To tell you the truth, I like radio better. Television is wonderful and I don’t mean to take anything away from it, but the fact is that a TV picture is very literally “what you see is what you get.”

I think everybody sees the same thing on the television screen, but if you have 12 million listening in on radio, and that’s the number they kick around as the audience for the “Osgood File,” then you get 12 million different pictures. You bring your own experience and emotions to radio that you don’t to television. I do think that radio is more visual. It’s a paradox but it’s true.

A lot of your pieces deal with your family life and other personal experiences. Do you also get inspiration from newspapers and magazines?

Even if I don’t do a piece about that day’s top breaking story, and usually I don’t, it’s important for me to know what that top story is so you are not talking in a vacuum. I am on news stations so people are aware of what is going on and I have to be aware of it, too. Other times I will take a breaking story, but instead of just giving all the facts of a breaking story, which is what you do on a newscast, I will look for some way of isolating a particular aspect of it and talking about it in a humorous way. I hate stories that are just all numbers.

Did you begin your professional radio career right out of college?

I went right to work for a classical musical station in Washington called WGMS. I was an announcer. I learned a lot doing that.
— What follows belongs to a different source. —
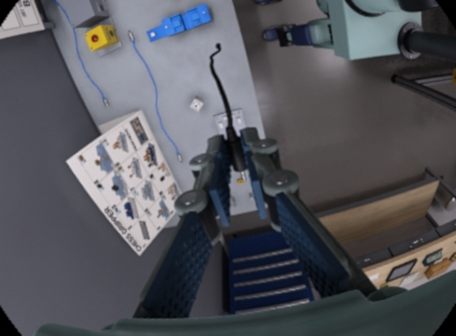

I was about to be drafted in the Army, this was 1954, and I ran into a guy while I was having dinner with a friend of mine and he was dressed in a white uniform, the most fancy uniform this side of the Ritz Hotel. It turned out he was the announcer for the United States Army Band. I asked him when he was getting out and he said within the next few weeks, so the next morning I was parked out at the commanding officer’s office. He was impressed with the fact I could pronounce Rimsky-Korsakov. That’s how I got the job.